SEC accuses Robinhood of deceptive prospects about how they earn cash

The Securities and Exchange Commission accused Robinhood Thursday of deceiving clients about how the stock trading app makes money and failing to deliver the promised best execution of trades.

Robinhood agreed to pay a civil penalty of $ 65 million without admitting or disapproving the SEC findings. A company attorney said the practices "do not reflect Robinhood today".

The Silicon Valley startup, slated to go public, raised more than $ 1 billion in funding in 2020, raising Robinhood's valuation to $ 11.7 billion.

"Between 2015 and late 2018, Robinhood made misleading statements and omissions in customer communications, including on its website's FAQ pages, about its greatest source of income when it comes to how it makes money – namely, payments from trading companies in exchange for Robinhood, the its client sends orders to these firms for execution, also known as "payment for order flow," "the SEC said.

"One of Robinhood's selling points to customers was that the trade was' commission free ', but in large part due to the unusually high payment for order flow rates, Robinhood customers' orders were being executed at prices below those of others Brokers were lying. " added the statement.
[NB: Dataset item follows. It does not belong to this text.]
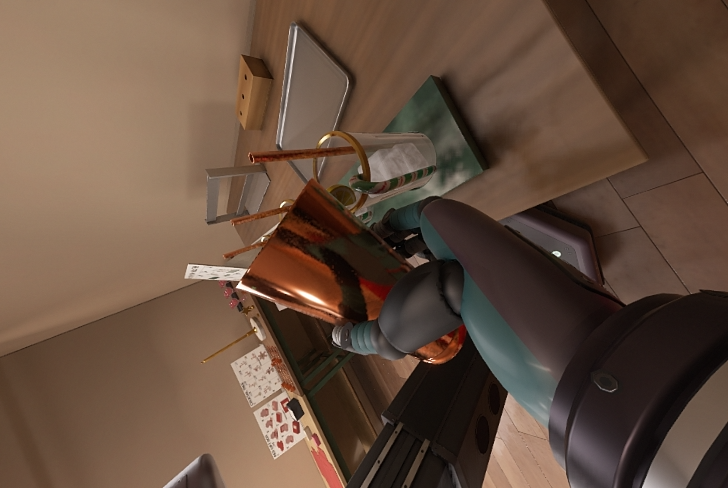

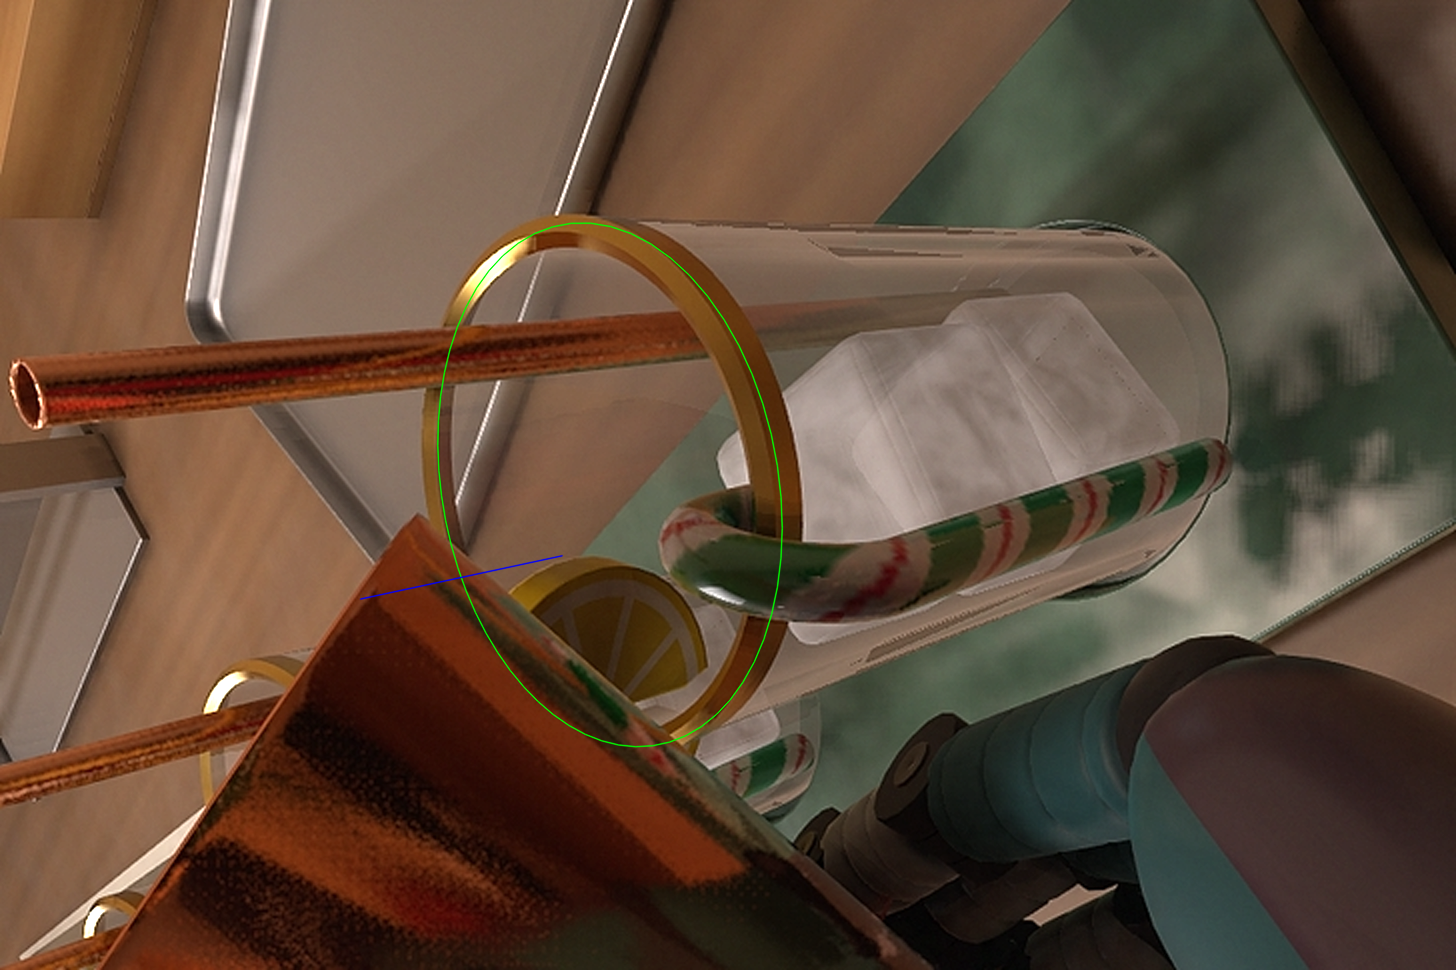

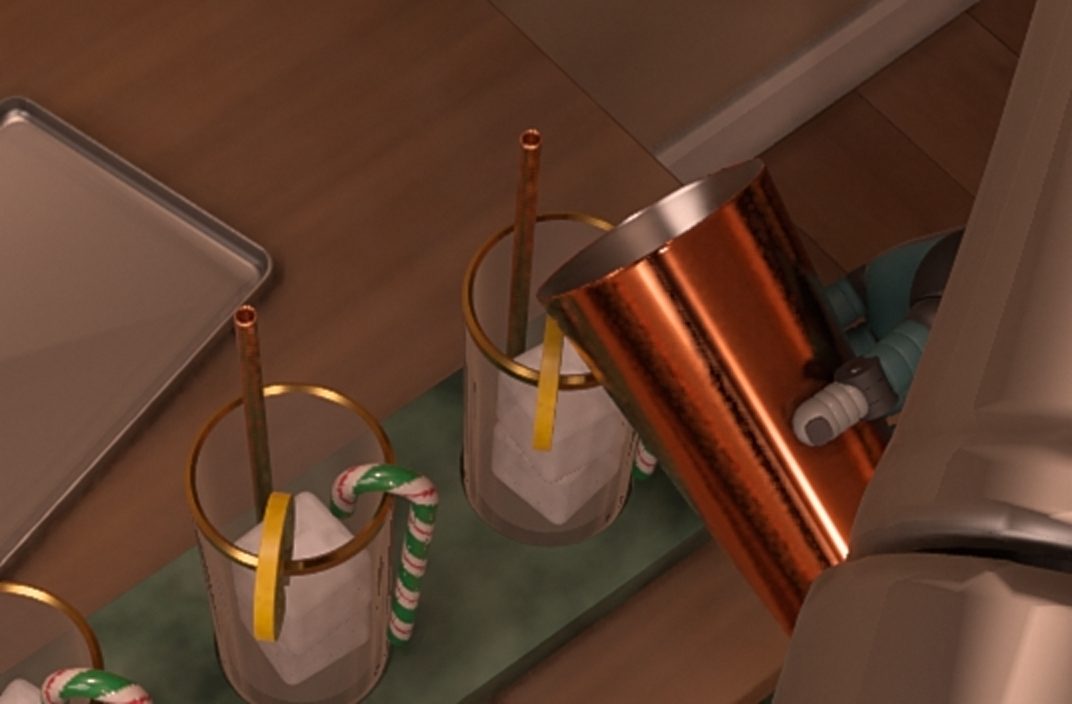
The millennial trading app is best known for its pioneering work in "commission-free trading". Robinhood and the rest of the online brokerage industry rely on what is known as payment for the flow of orders as a profit engine instead of commissions.
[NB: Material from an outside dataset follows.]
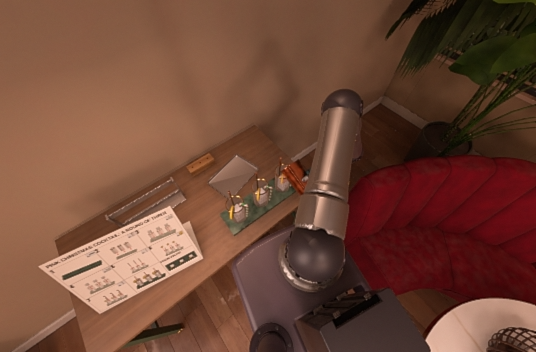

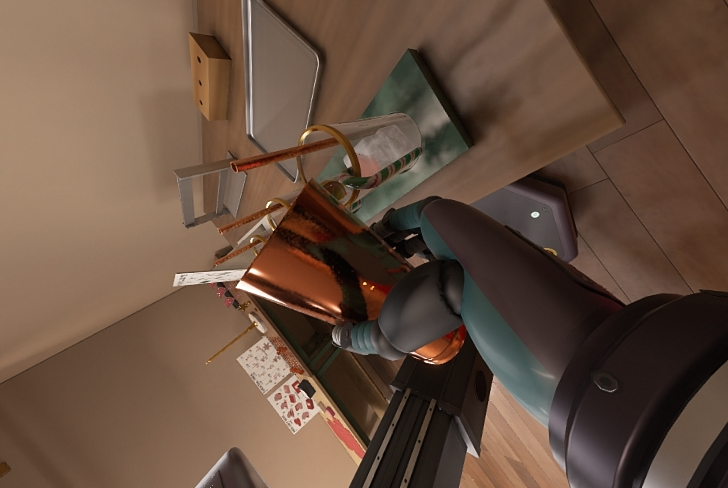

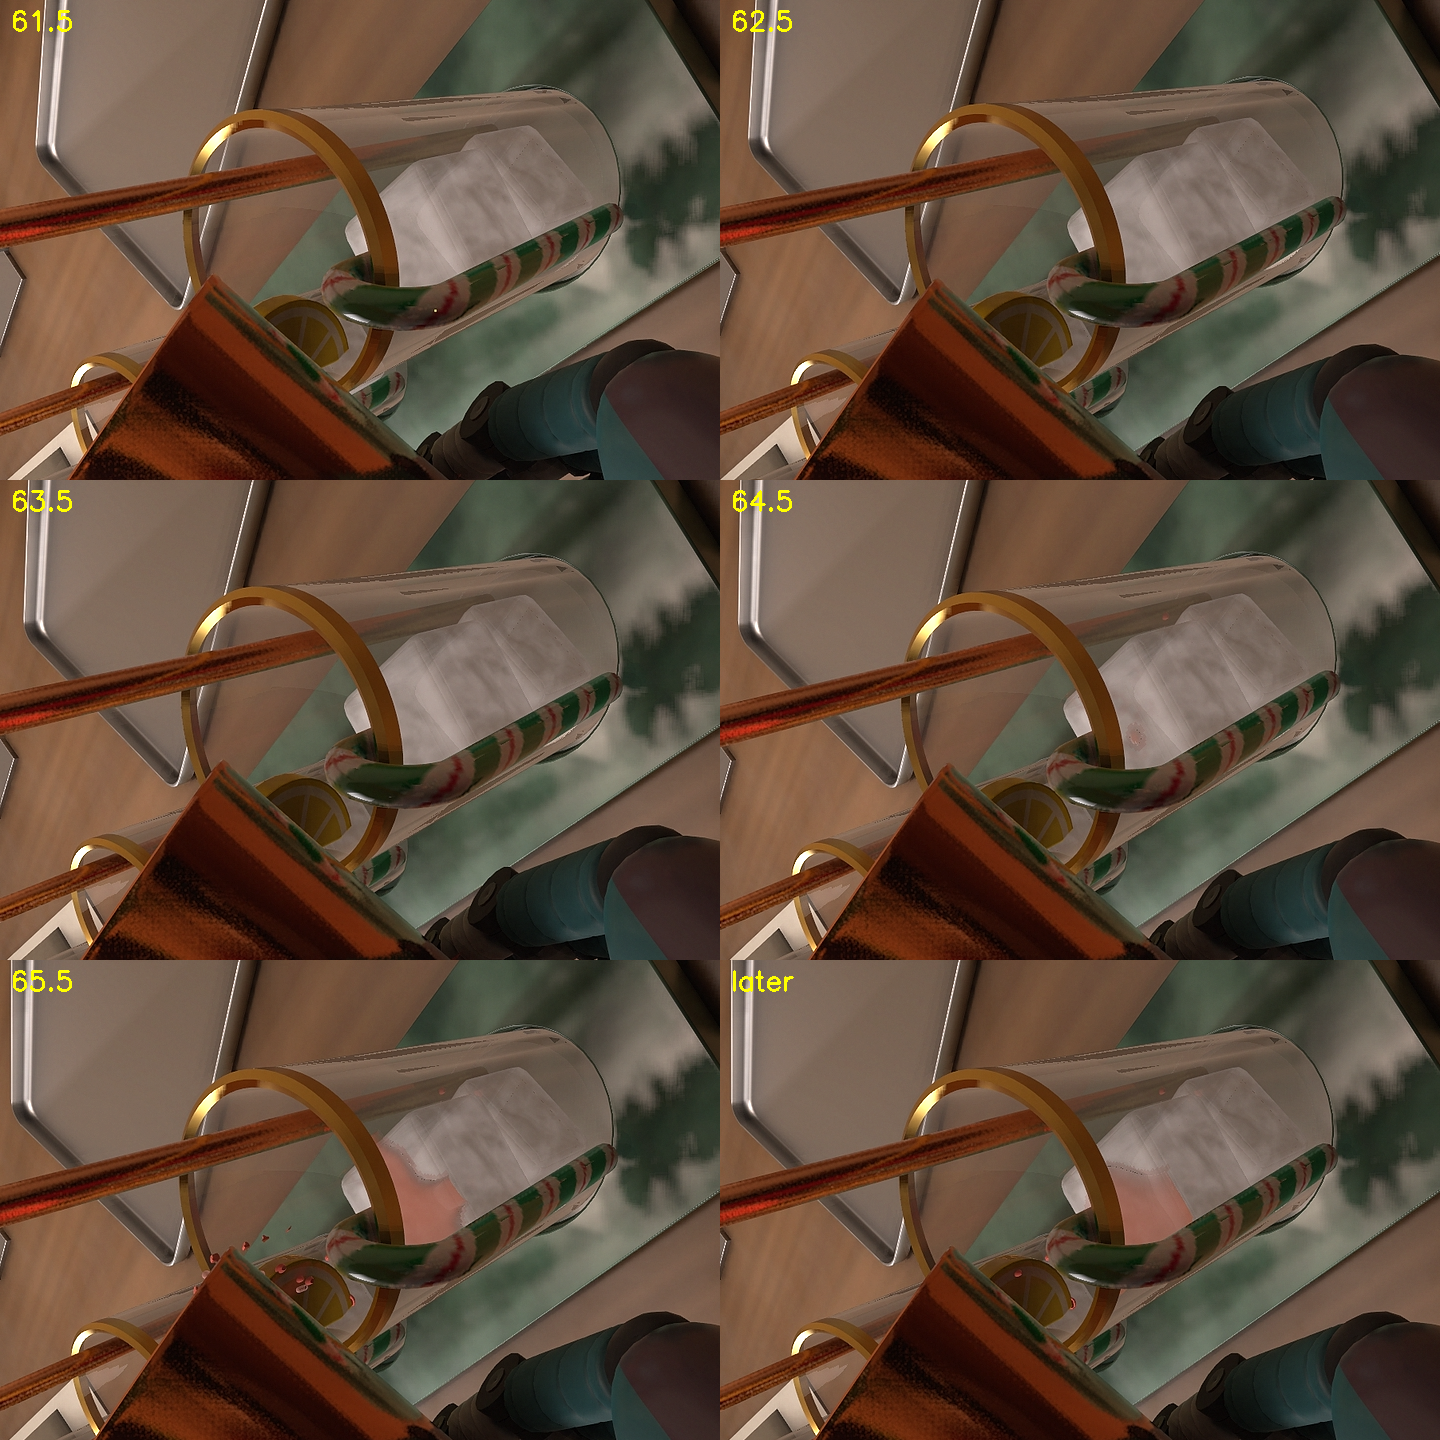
Receiving payments for the flow of orders from Wall Street firms is a controversial but legal practice practiced by most electronic brokers. It's the greatest source of income for Robinhood. Robinhood received $ 180 million in payments for trades in the second quarter, according to an SEC filing.

The SEC contract found that Robinhood provided substandard retail prices that cost customers $ 34.1 million, even after taking into account the savings from not paying a commission.

"Robinhood provided customers with misleading information about the real cost of opting to trade with the company," said Stephanie Avakian, director of the SEC's enforcement division. "Brokerage firms cannot mislead customers about the quality of job execution."

Market makers like Citadel Securities or Virtu pay e-brokers like Robinhood for the right to conduct client trades. The broker then receives a small fee for the routed stocks, which can add up to millions if customers trade as actively as they did this year.

Robinhood saw record growth in 2020 due to unprecedented market volatility due to the Covid-19 pandemic. Robinhood saw a record 3 million new customers in the first four months of 2020.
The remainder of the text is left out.